Campus news

Years of obstacles haven't stopped student Marco Flores

By José Rodríguez

For Marco Antonio Flores, succeeding at UC Berkeley while being undocumented was part of a six-year journey with drama that could be the stuff of fiction, were it not real.

At one point, he was deeply in debt and became homeless. He managed to survive homeless for at least one semester, along with another undocumented student, often subsisting on leftover food from campus events.

Marco Flores

Marco Flores refused to let his status get in the way of his studies. (Photo by Fermin Mendoza)

Not qualifying for adequate financial aid, he couldn’t afford to register for classes. This forced him to reveal his undocumented status to professors so that he could audit courses for a semester or two before re-registering.

“As a student, I felt a need to continue my course work, even if I wasn’t officially registered,” he said. “And to be completely honest, I was always consumed by the idea that a student like myself with such passion and intellectual curiosity could not continue his studies because of my undocumented status. It was a heartbreaking reality.”

Breaking through barrier after barrier, he completed his undergraduate degree this year in the Department of Gender and Women’s Studies and went on to win the prestigious Judith Lee Stronach Baccalaureate Prize, which is allowing him to be on campus and conduct community-engaged scholarship, a status akin to a visiting scholar.

For Flores, “coming out” to his professors as undocumented was on top of another layer of identity: being gay.

In his studies, he discovered a love for research, and in 2010 he attended the Public Policy and International Affairs Junior Summer Institute at Princeton University. For the 2011-12 school year, he was selected for the Robert & Colleen Haas Scholars Program on campus and was able to do research on the experiences of queer undocumented youth. (The Haas Scholars Program was established in 1998.)

“Doing this work was an eye-opening experience, a moment of transformation in my life,” he said. “This was the start of my own transformation as a queer undocumented immigrant. I started to understand the significance of the arts and the creative process as mediums towards creating tools of transformation and healing practices for undocuqueer communities.”

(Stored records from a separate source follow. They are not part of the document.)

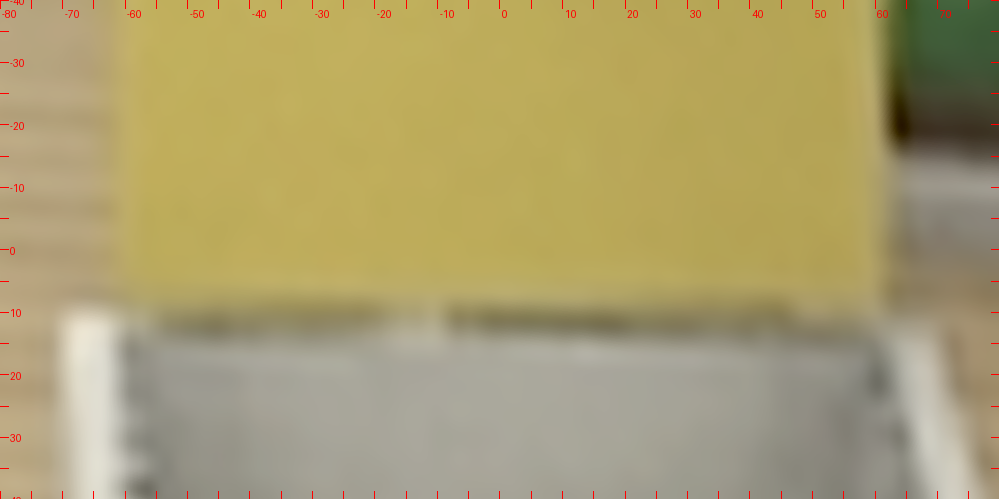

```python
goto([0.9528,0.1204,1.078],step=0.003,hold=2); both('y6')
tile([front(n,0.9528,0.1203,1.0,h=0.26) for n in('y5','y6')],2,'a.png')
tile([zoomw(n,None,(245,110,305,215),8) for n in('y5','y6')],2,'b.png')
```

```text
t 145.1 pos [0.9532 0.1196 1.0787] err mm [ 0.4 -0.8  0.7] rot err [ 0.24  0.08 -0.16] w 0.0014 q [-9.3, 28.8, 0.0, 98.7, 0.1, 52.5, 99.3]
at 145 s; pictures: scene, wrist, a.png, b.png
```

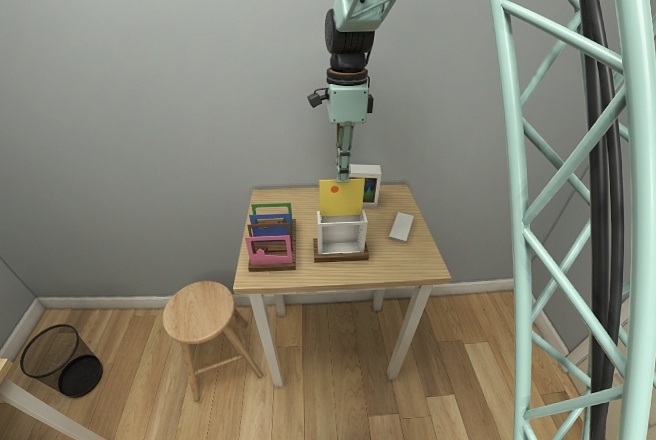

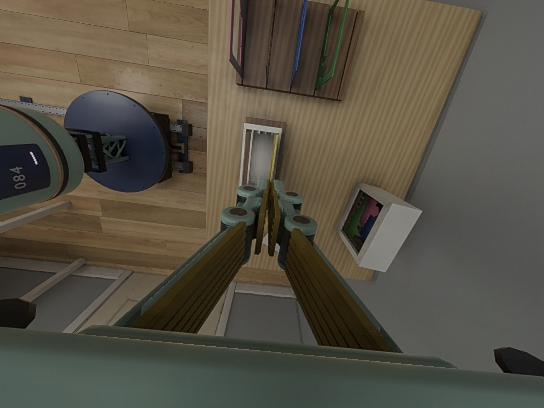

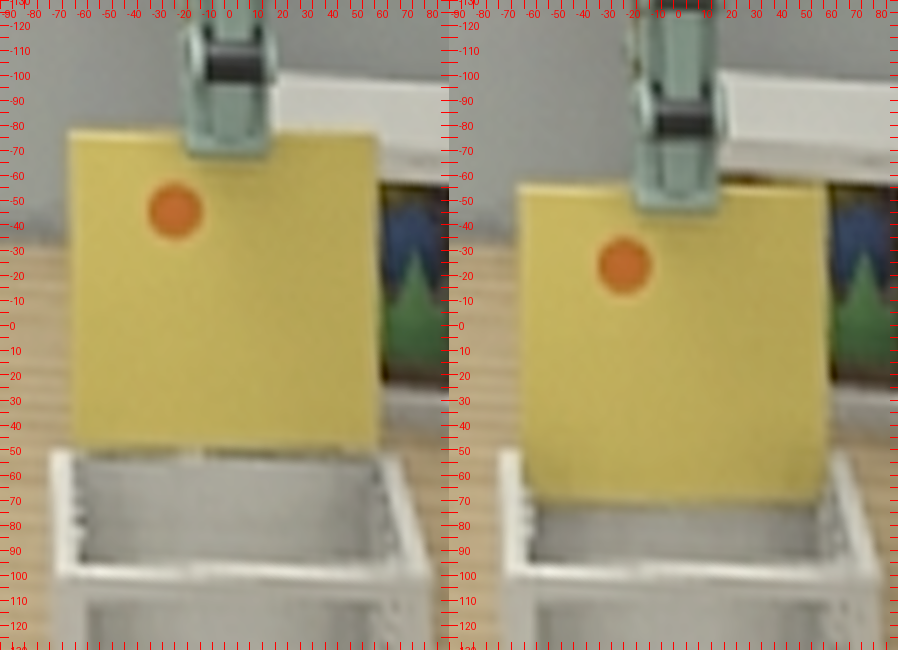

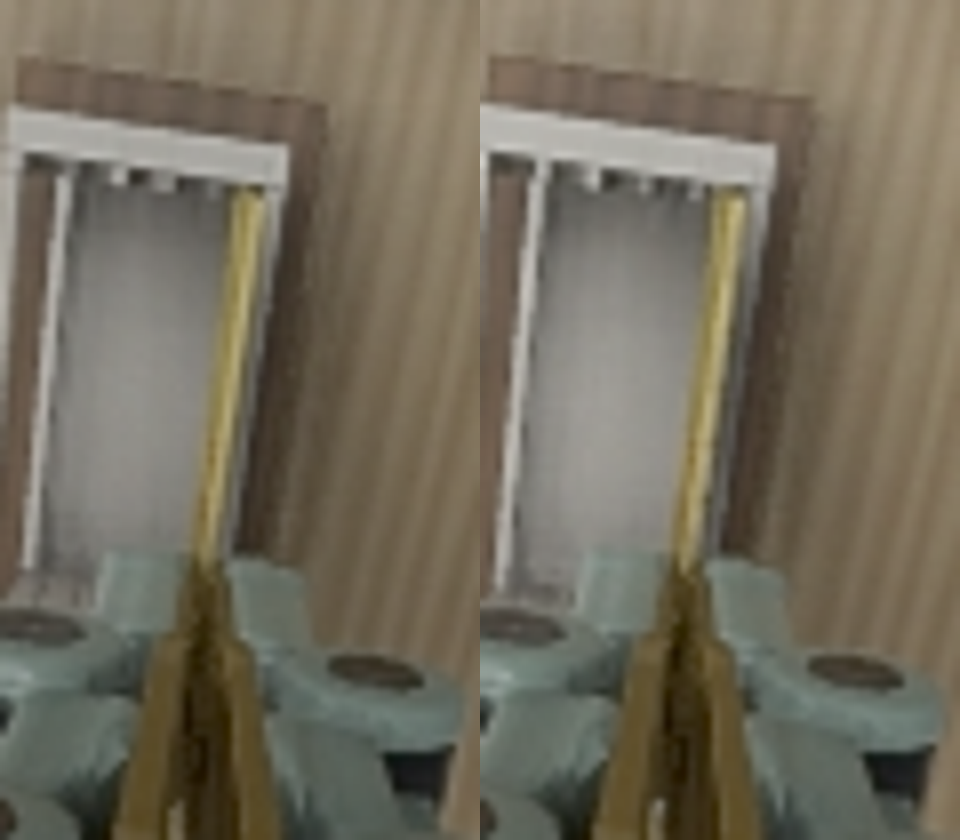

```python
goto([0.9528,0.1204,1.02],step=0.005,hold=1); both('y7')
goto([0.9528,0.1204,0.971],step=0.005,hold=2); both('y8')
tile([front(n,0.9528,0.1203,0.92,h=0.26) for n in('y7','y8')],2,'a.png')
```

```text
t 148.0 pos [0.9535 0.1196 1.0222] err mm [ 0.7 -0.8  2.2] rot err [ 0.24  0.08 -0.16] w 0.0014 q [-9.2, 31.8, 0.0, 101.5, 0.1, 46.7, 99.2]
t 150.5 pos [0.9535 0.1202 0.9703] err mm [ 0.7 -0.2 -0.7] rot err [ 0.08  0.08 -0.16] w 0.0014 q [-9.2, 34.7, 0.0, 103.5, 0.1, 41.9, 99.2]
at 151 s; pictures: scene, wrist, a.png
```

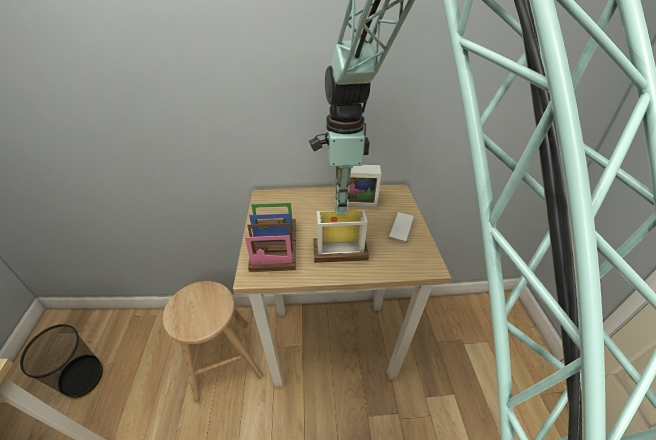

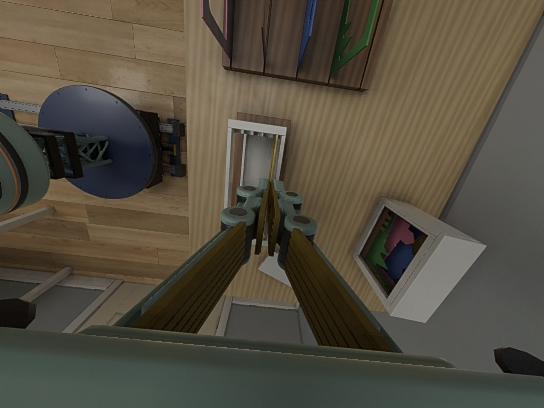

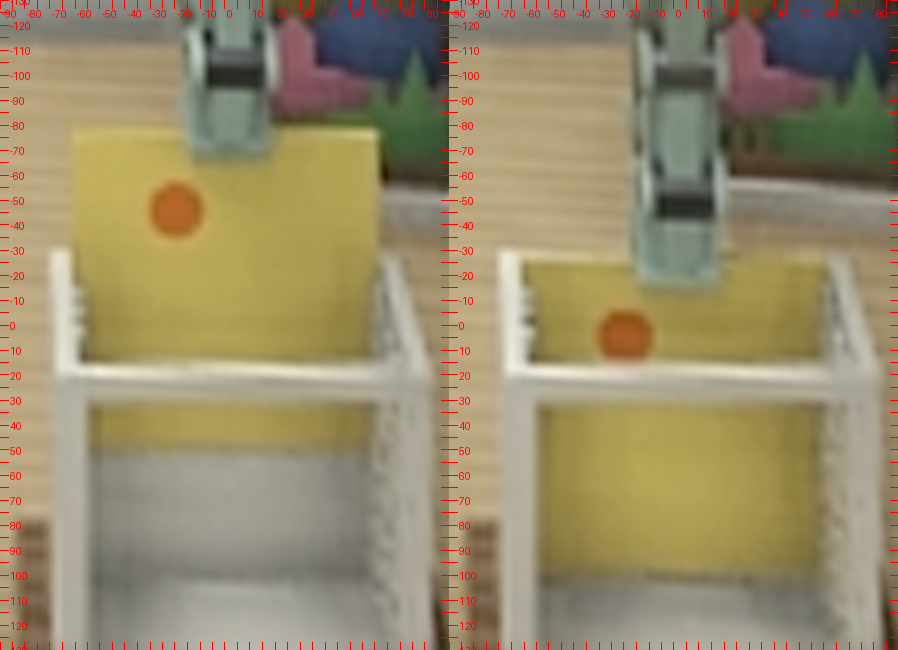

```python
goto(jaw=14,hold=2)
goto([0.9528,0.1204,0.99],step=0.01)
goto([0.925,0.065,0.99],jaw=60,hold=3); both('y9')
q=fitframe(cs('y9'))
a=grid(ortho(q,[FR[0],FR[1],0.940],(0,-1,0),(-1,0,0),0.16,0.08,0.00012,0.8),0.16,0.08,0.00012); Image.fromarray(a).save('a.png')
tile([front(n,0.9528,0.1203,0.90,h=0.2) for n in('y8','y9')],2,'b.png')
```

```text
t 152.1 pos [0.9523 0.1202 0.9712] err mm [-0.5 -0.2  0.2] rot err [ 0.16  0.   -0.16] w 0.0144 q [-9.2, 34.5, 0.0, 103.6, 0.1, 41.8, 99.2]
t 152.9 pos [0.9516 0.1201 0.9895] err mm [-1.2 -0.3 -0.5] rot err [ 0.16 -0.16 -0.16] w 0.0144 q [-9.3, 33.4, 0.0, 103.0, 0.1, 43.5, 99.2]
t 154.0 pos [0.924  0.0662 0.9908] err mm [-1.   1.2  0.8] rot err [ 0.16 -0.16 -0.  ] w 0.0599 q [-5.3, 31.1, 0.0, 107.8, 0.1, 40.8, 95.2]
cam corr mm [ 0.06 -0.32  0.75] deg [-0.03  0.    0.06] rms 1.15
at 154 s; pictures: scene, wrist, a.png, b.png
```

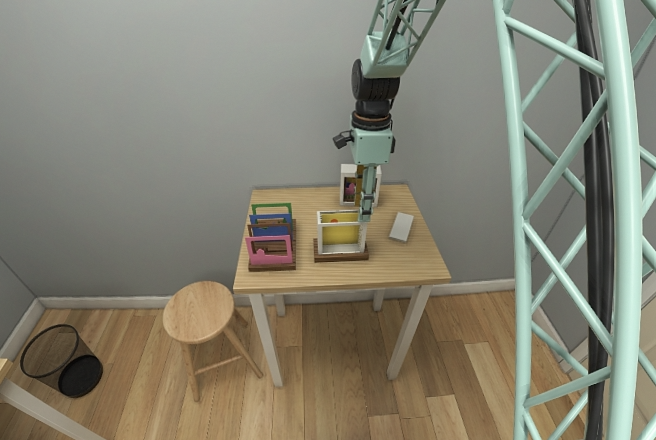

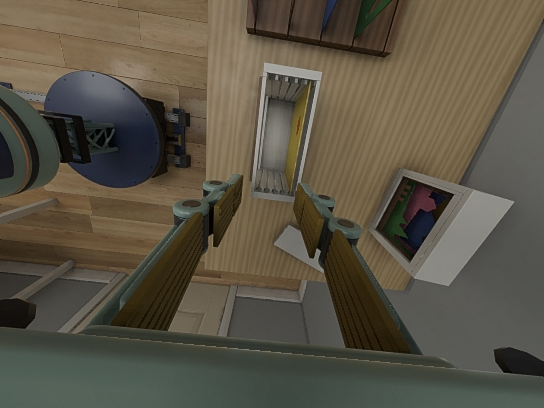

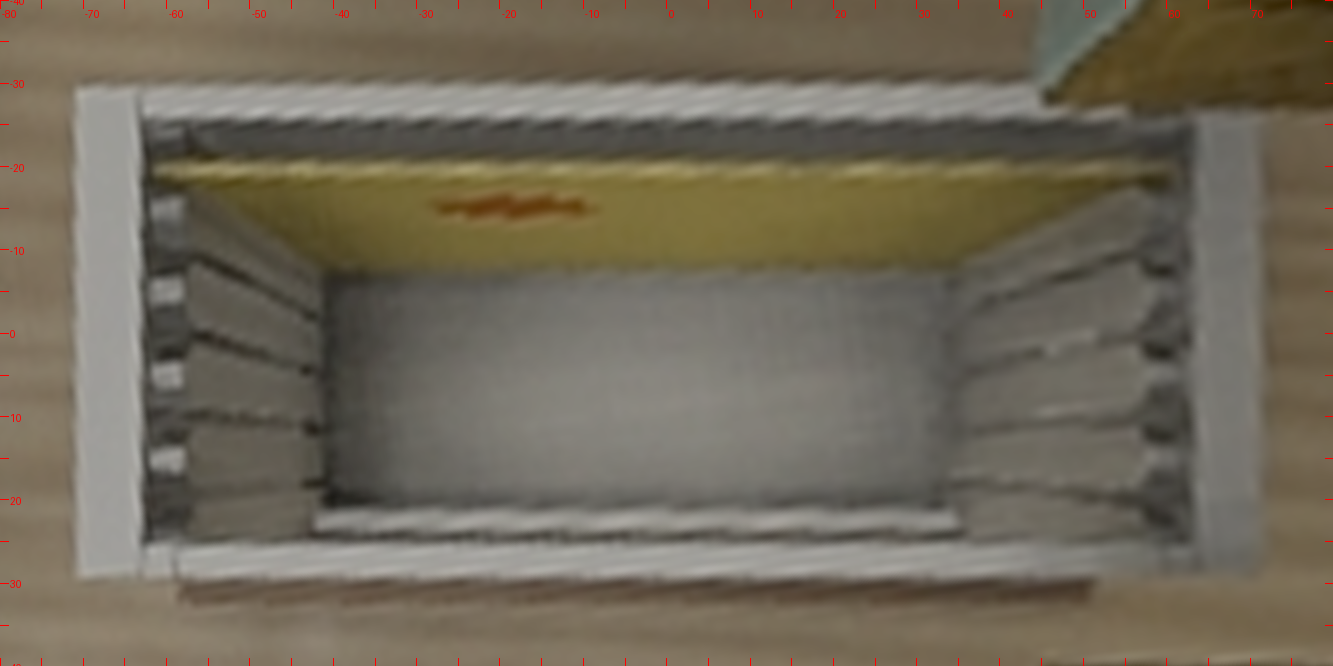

Now, Flores hopes to collaborate with others to organize events on campus and in the Bay Area to showcase art and promote dialogue and activism around the experiences of young undocumented immigrants, especially those self-identified as queer. These events would be similar to gatherings called “UndocuNation” that were staged in May at the Yerba Buena Center for the Arts in San Francisco and in Charlotte, N.C., last summer, coinciding with the Democratic National Convention.